At Mozilla, we’ve long focused on building software that gives users sovereignty over their online lives. This means designing in ways that provide people deeper insights into how the web works, unique software features to personalize their online experience, and controls over their personal data. Lately, we’ve been thinking about how user sovereignty has grown to depend on more than just the browser. Many web sites store extensive user data and act on behalf of the user. While the browser may be fully under the user’s control, many of the services that users enjoy are not. Sometimes, these web services handle data in ways that are of questionable value to the user, even detrimental.

It’s clear that Mozilla needs to step up and provide, in addition to the Firefox browser, certain services to enhance users’ control over their online experience and personal data.

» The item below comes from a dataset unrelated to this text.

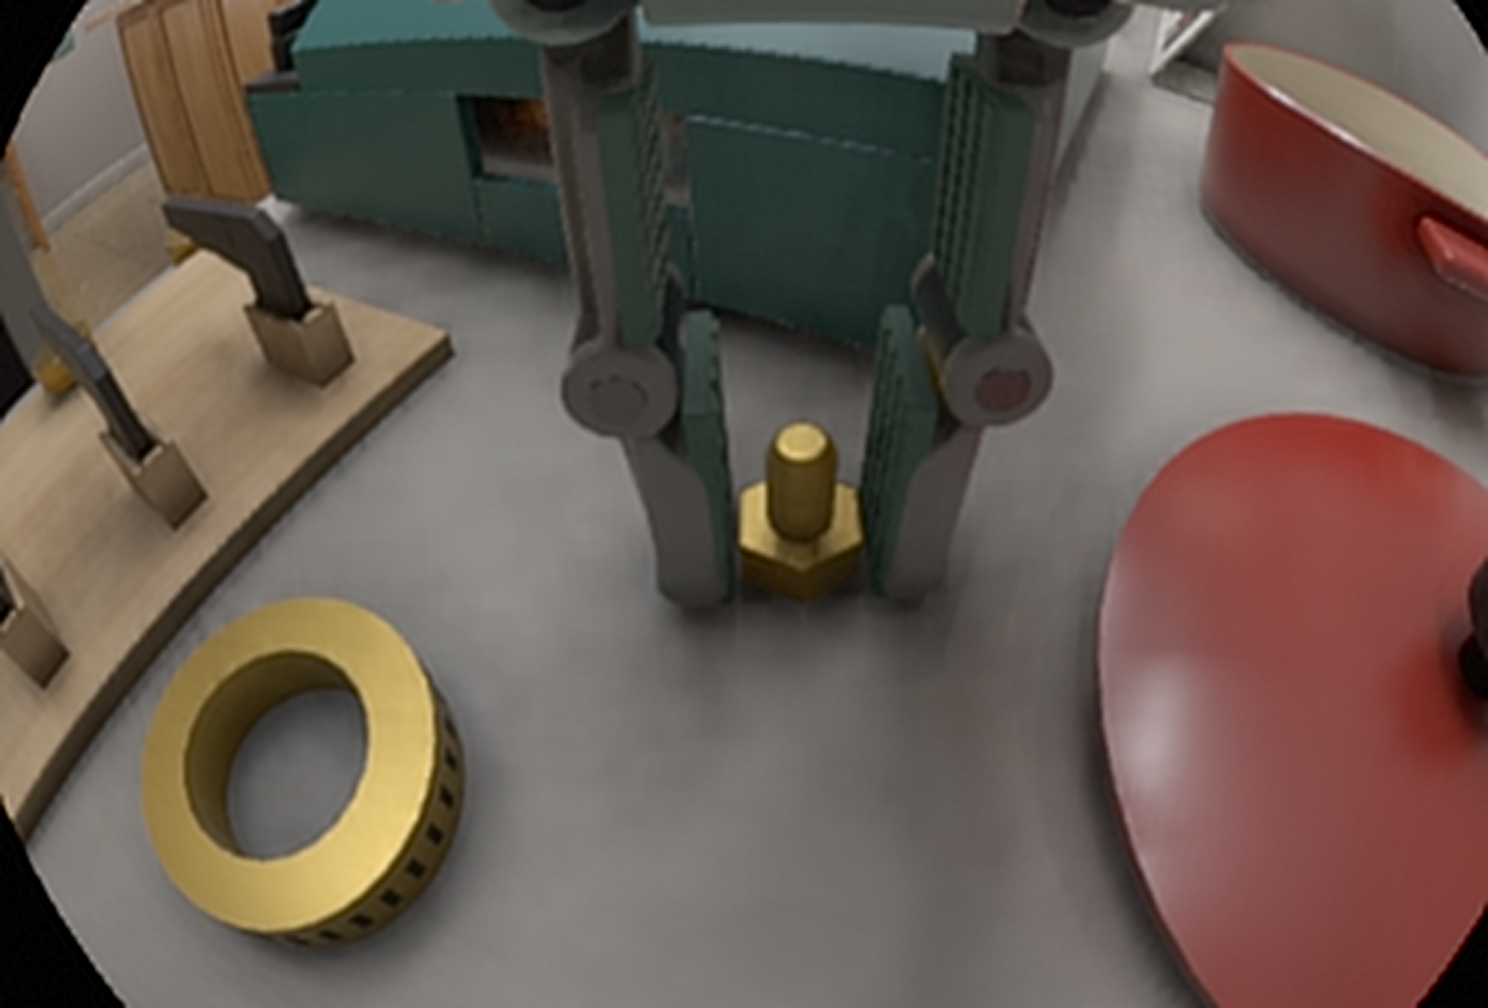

Mozilla’s Chairwoman, Mitchell Baker, puts it this way:

I believe it is imperative we develop additional offerings. We need open, open-source, interoperable, public-benefit, standards-based platforms for multiple layers of Internet life. [...] We choose to take our values to where people live.

The services we’re imaging and working hard to launch over the coming weeks and months include: an innovative approach to identity, a mobile web-based operating system, and an app store. To offer these services, we’ll need to store user data on Mozilla servers at a much larger scale than we have to date. This requires great care and deliberation. We’ve started the process of figuring out how to do this and tried a few pilot evaluations. I’d like to tell you what we’re thinking and solicit your thoughts and ideas.

Our Current Approach — Firefox Sync

Mozilla already stores encrypted data with Firefox Sync, which lets millions of Firefox users keep bookmarks, history, and passwords synchronized across multiple installations of Firefox, including Mobile Firefox. We secure this data with cryptography more advanced than even that used by financial institutions. Typically, banks use transport-level encryption  (SSL): your data is encrypted in transit between your browser and the bank’s servers. Once it arrives at the bank’s servers, it is, of course,  decrypted. By comparison, Firefox Sync uses application-level encryption: your data is encrypted by Firefox before it’s sent over the network, and it stays encrypted once it arrives on our servers and is stored on our disks. Only your Firefox client can decrypt the data. Mozilla doesn’t have the decryption keys.

This means that we never see your data. If we suffered a server breach, or if someone walked out of our data centers with a few hard drives in hand, then your data would remain safe from prying eyes. Few other companies go to such lengths to secure your data.

The new services we envision will, whenever possible, continue to use this level of data security.

Limits of Application-Level Encryption

If we can’t see your data, then you’re incredibly safe, but we can’t do much to help you either. Application-level encryption is like the safe you keep in your closet: you can place valuables there, and you can retrieve them if you’re there in person, but you can’t easily ask a roommate to quickly tell you over the phone how much cash you have stored in the safe. By comparison, it’s easy to call a roommate and ask them to read you a phone number you left on the kitchen table. Some data is so valuable you need to keep it in a safe. Other data may not be quite as sensitive, and may be quite a bit more useful if you can get help managing, retrieving, and processing it. Something as simple as sending you reminders of friends’ birthdays requires the service to see that data when you’re offline.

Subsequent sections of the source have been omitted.